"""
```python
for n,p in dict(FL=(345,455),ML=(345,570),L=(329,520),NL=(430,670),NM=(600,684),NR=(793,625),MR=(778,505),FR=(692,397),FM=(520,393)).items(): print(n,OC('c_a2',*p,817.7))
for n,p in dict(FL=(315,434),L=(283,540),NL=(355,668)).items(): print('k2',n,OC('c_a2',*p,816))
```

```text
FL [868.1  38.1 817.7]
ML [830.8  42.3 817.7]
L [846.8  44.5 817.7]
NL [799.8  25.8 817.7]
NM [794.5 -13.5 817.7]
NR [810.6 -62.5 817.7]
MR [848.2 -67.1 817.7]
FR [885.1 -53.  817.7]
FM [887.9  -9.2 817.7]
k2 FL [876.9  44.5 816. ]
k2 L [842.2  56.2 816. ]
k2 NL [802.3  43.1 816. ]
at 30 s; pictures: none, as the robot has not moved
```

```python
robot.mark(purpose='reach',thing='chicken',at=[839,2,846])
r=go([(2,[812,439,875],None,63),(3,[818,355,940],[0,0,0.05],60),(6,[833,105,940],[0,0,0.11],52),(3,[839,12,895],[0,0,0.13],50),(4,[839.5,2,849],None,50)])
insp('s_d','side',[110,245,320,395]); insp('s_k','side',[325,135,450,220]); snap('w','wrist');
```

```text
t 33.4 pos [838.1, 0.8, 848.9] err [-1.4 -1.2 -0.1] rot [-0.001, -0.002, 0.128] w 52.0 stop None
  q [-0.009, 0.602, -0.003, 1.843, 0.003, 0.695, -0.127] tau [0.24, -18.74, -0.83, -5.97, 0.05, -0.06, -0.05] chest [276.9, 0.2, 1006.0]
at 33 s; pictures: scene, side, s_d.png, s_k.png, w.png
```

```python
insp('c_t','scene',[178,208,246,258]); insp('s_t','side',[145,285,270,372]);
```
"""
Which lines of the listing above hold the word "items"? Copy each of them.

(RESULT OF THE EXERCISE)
for n,p in dict(FL=(345,455),ML=(345,570),L=(329,520),NL=(430,670),NM=(600,684),NR=(793,625),MR=(778,505),FR=(692,397),FM=(520,393)).items(): print(n,OC('c_a2',*p,817.7))
for n,p in dict(FL=(315,434),L=(283,540),NL=(355,668)).items(): print('k2',n,OC('c_a2',*p,816))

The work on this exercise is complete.